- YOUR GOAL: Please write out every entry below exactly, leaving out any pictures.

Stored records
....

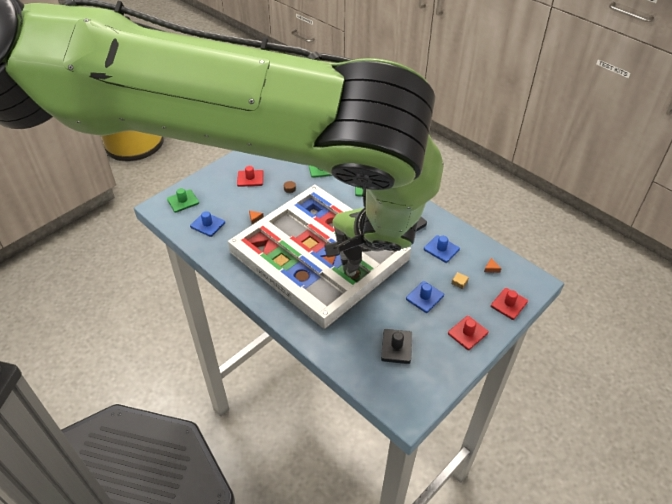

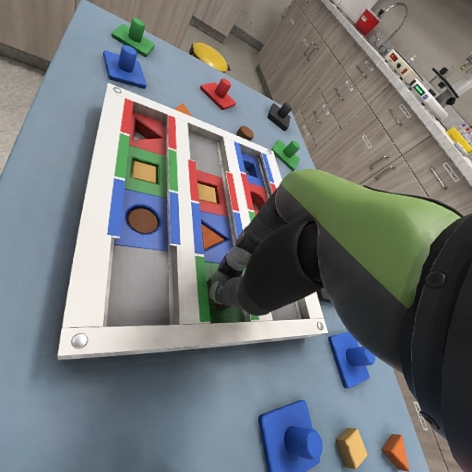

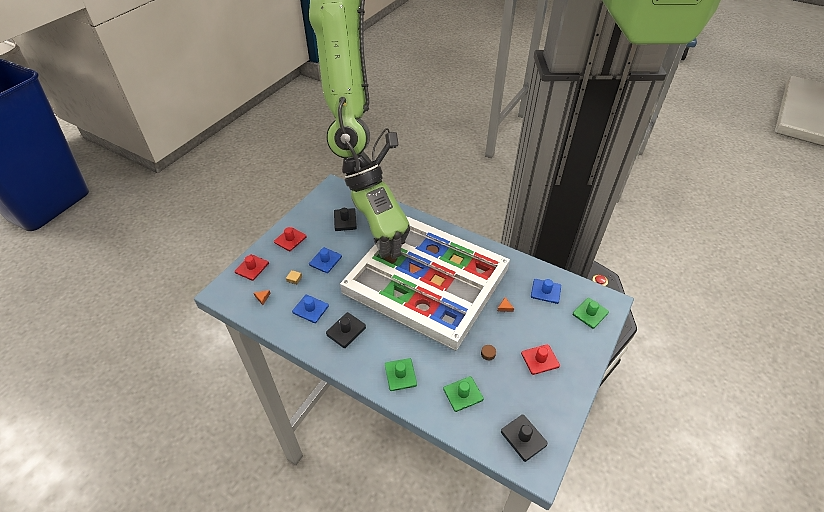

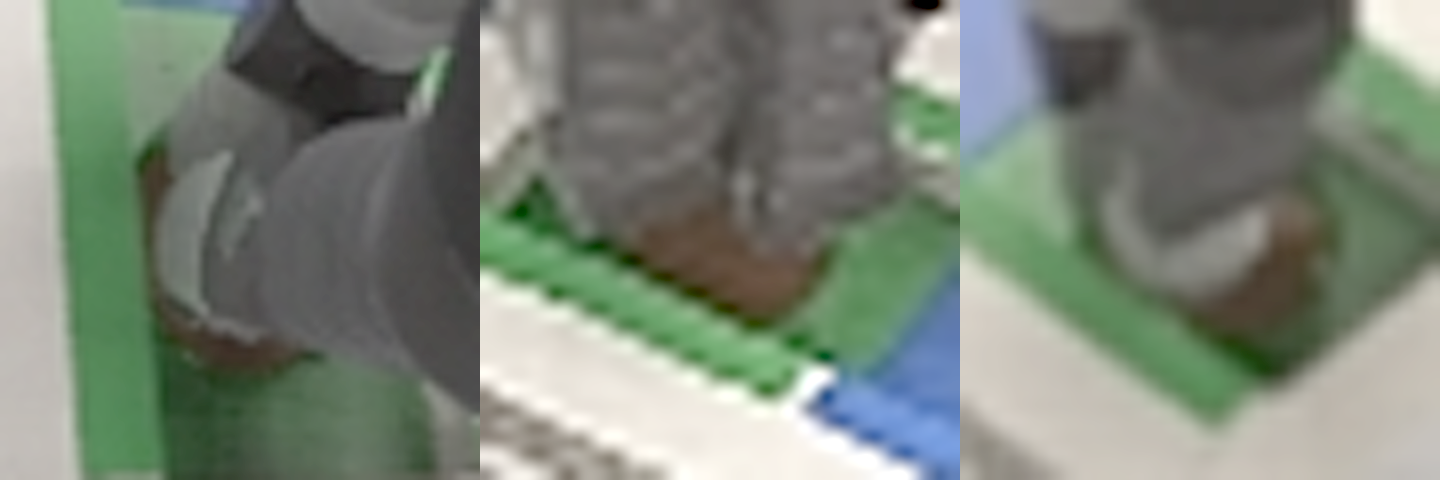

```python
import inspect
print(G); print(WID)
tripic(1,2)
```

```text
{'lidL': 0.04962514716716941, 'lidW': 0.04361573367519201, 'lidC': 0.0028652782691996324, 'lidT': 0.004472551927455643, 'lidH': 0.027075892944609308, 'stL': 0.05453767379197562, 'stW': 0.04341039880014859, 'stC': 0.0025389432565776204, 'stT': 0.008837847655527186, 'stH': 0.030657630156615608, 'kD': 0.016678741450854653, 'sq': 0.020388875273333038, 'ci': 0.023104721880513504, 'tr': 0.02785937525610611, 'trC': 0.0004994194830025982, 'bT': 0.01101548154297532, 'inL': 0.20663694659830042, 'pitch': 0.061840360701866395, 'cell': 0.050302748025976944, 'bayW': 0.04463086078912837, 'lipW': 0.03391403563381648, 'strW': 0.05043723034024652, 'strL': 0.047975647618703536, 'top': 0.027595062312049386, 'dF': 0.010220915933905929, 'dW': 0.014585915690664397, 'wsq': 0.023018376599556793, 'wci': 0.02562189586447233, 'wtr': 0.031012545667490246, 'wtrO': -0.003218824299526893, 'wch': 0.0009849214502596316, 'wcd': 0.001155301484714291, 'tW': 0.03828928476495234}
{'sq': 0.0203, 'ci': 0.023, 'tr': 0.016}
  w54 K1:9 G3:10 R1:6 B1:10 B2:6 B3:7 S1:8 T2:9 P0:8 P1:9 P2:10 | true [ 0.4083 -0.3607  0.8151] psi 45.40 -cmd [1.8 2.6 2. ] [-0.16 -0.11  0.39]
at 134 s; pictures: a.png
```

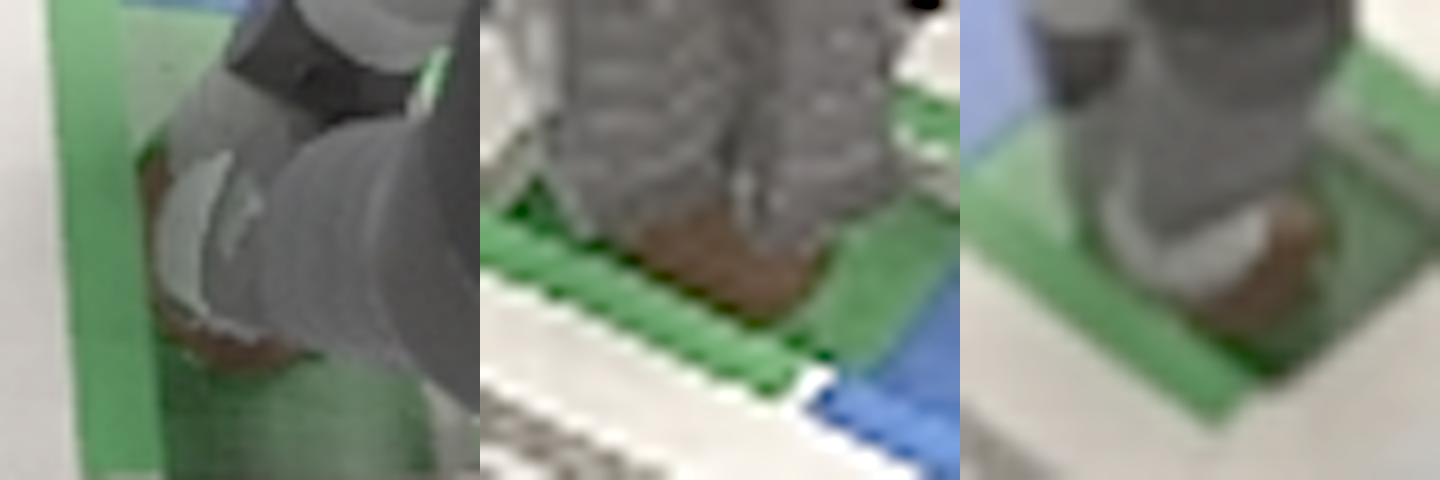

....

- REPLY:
```python
import inspect
print(G); print(WID)
tripic(1,2)
```

```text
{'lidL': 0.04962514716716941, 'lidW': 0.04361573367519201, 'lidC': 0.0028652782691996324, 'lidT': 0.004472551927455643, 'lidH': 0.027075892944609308, 'stL': 0.05453767379197562, 'stW': 0.04341039880014859, 'stC': 0.0025389432565776204, 'stT': 0.008837847655527186, 'stH': 0.030657630156615608, 'kD': 0.016678741450854653, 'sq': 0.020388875273333038, 'ci': 0.023104721880513504, 'tr': 0.02785937525610611, 'trC': 0.0004994194830025982, 'bT': 0.01101548154297532, 'inL': 0.20663694659830042, 'pitch': 0.061840360701866395, 'cell': 0.050302748025976944, 'bayW': 0.04463086078912837, 'lipW': 0.03391403563381648, 'strW': 0.05043723034024652, 'strL': 0.047975647618703536, 'top': 0.027595062312049386, 'dF': 0.010220915933905929, 'dW': 0.014585915690664397, 'wsq': 0.023018376599556793, 'wci': 0.02562189586447233, 'wtr': 0.031012545667490246, 'wtrO': -0.003218824299526893, 'wch': 0.0009849214502596316, 'wcd': 0.001155301484714291, 'tW': 0.03828928476495234}
{'sq': 0.0203, 'ci': 0.023, 'tr': 0.016}
  w54 K1:9 G3:10 R1:6 B1:10 B2:6 B3:7 S1:8 T2:9 P0:8 P1:9 P2:10 | true [ 0.4083 -0.3607  0.8151] psi 45.40 -cmd [1.8 2.6 2. ] [-0.16 -0.11  0.39]
at 134 s; pictures: a.png
```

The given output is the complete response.